Dr. Rick Bright: Ex-vaccine chief says removal came after he resisted supporting Covid-19 treatment pushed by Trump
He cited “clashes with political leadership” as a reason for his sidelining, as well as his resistance to “efforts to fund potentially dangerous drugs promoted by those with political connections.”
Bright clashed directly with Health and Human Services Secretary Alex Azar and Bob Kadlec, the assistant secretary for preparedness and response, two people familiar with the situation told CNN. A senior HHS official denied Bright and Azar clashed.
One source said the “political leadership” Bright referred to in his statement is Azar.

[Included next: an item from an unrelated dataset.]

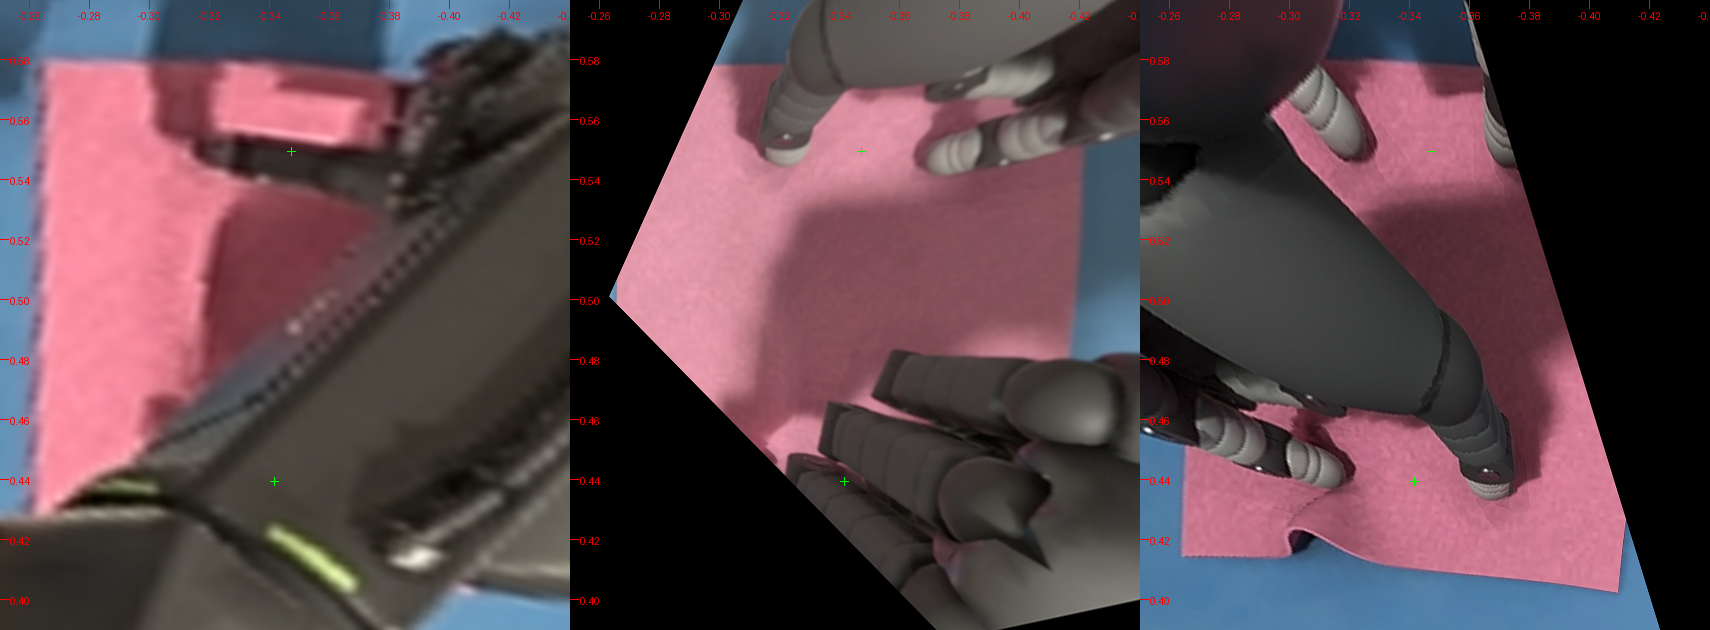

Bright previously did not respond to repeated requests for comment on his departure by CNN. The Department of Health and Human Services did not immediately respond to CNN’s request for comment on Bright’s statement.

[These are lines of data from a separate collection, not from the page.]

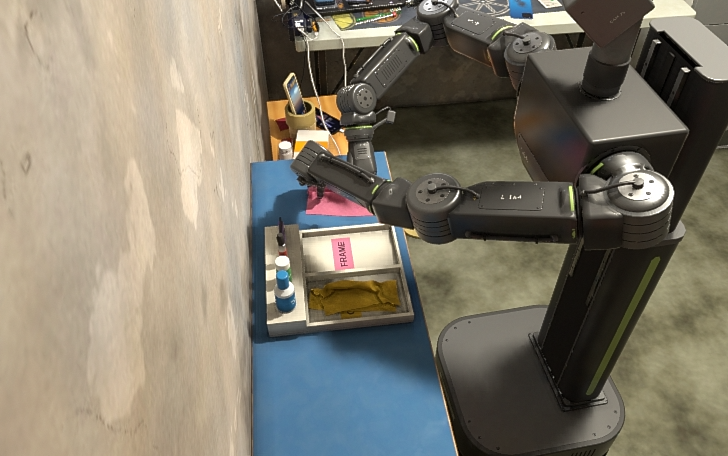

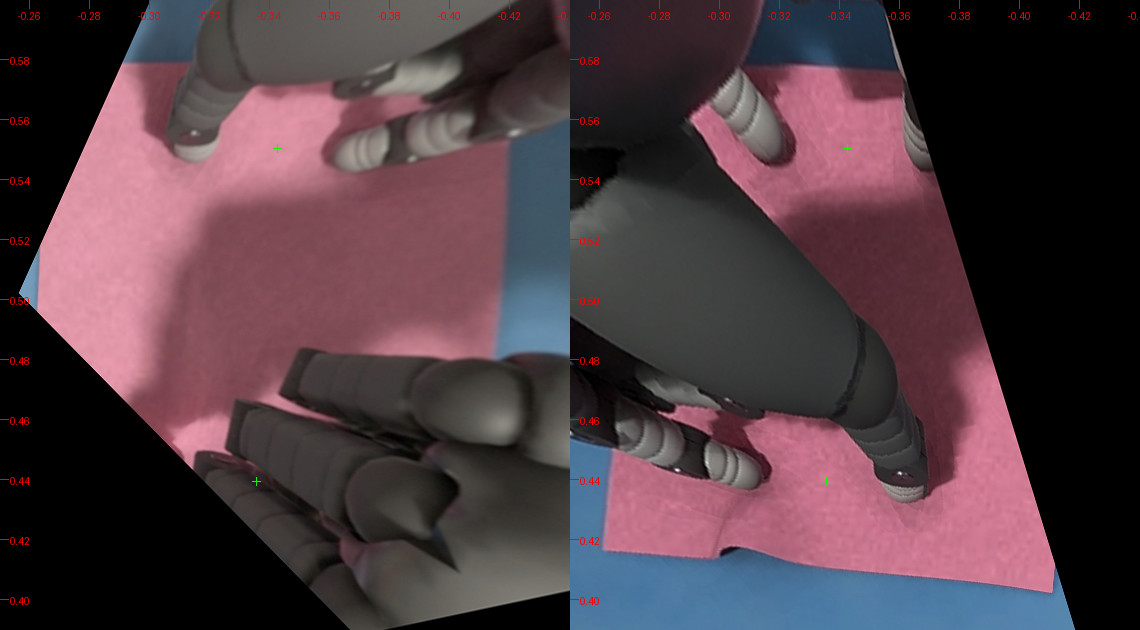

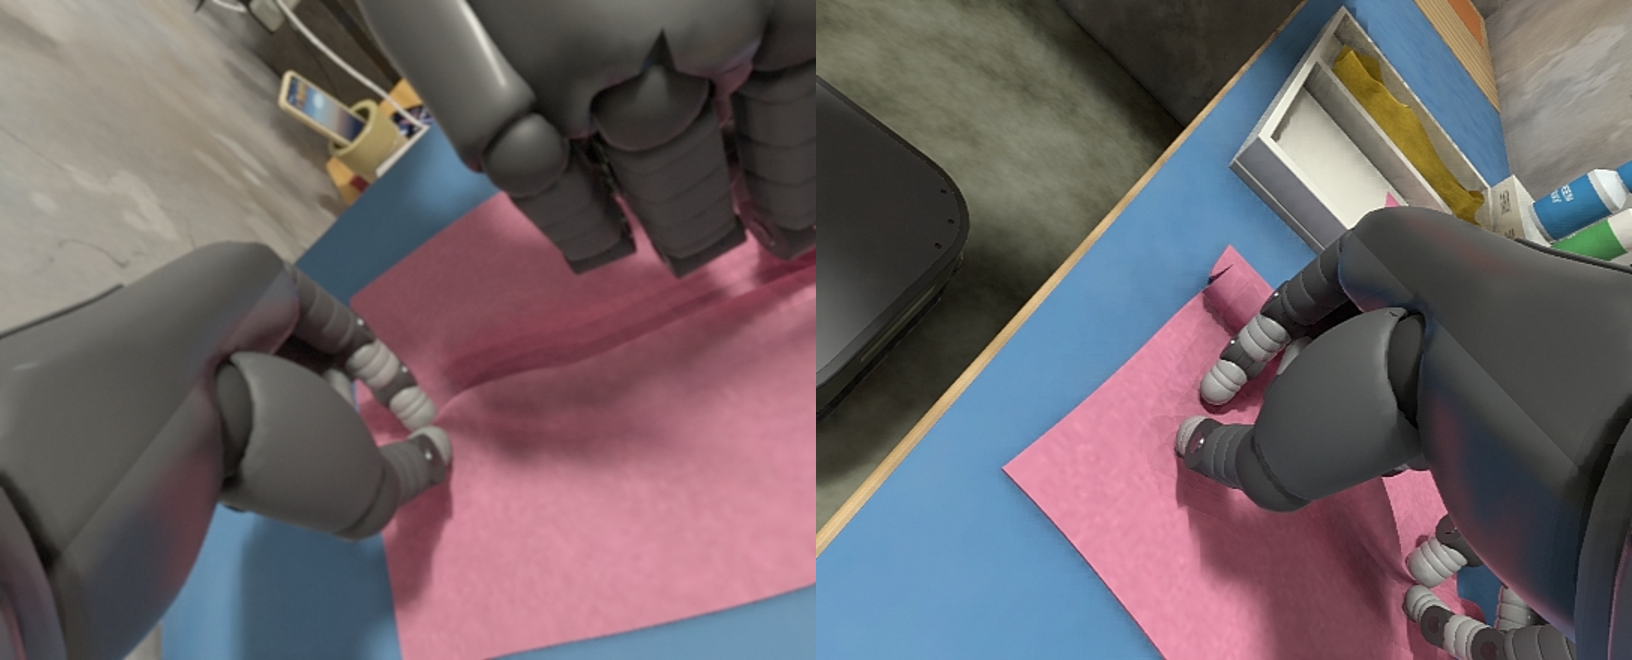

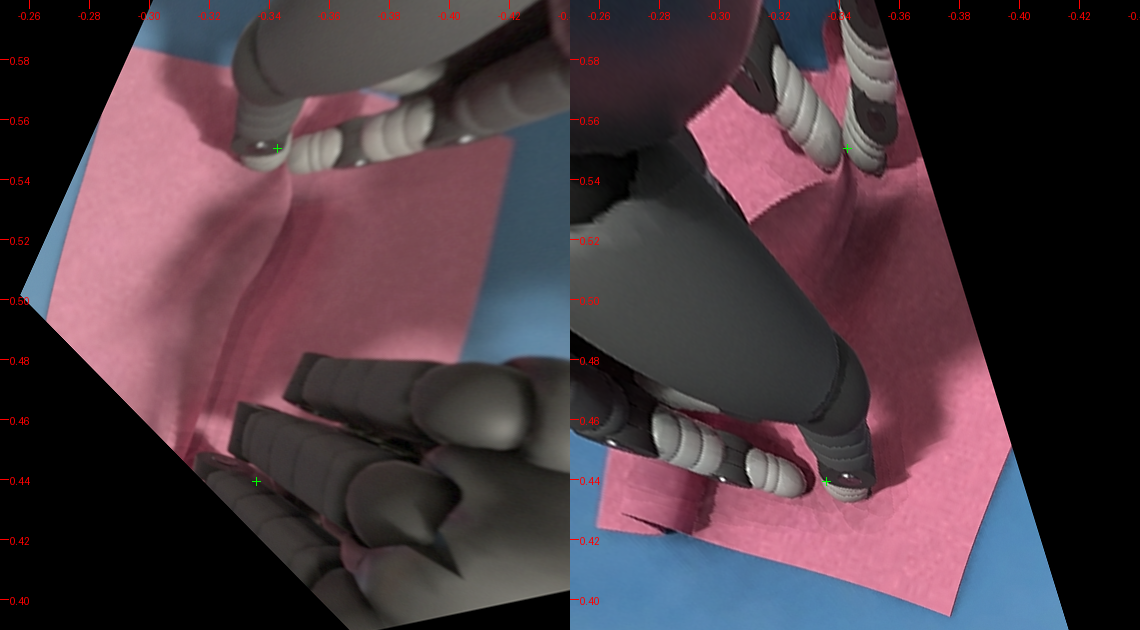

Bright said he “limited the broad use of chloroquine and hydroxychloroquine, promoted by the administration as a panacea, but which clearly lack scientific merit.”
Asked to weigh in on Bright’s departure at Wednesday’s press briefing, the President claimed he hadn’t heard of him.
“I’ve never heard of him. When did this happen?” Trump asked, then added, “I never heard of him. Guy says he was pushed out of a job, maybe he was, maybe he wasn’t.”
A spokesperson for the Department of Health and Human Services confirmed Bright’s move in a statement to CNN Tuesday and said he will now lead a new government project: a public-private partnership on vaccine development and treatment.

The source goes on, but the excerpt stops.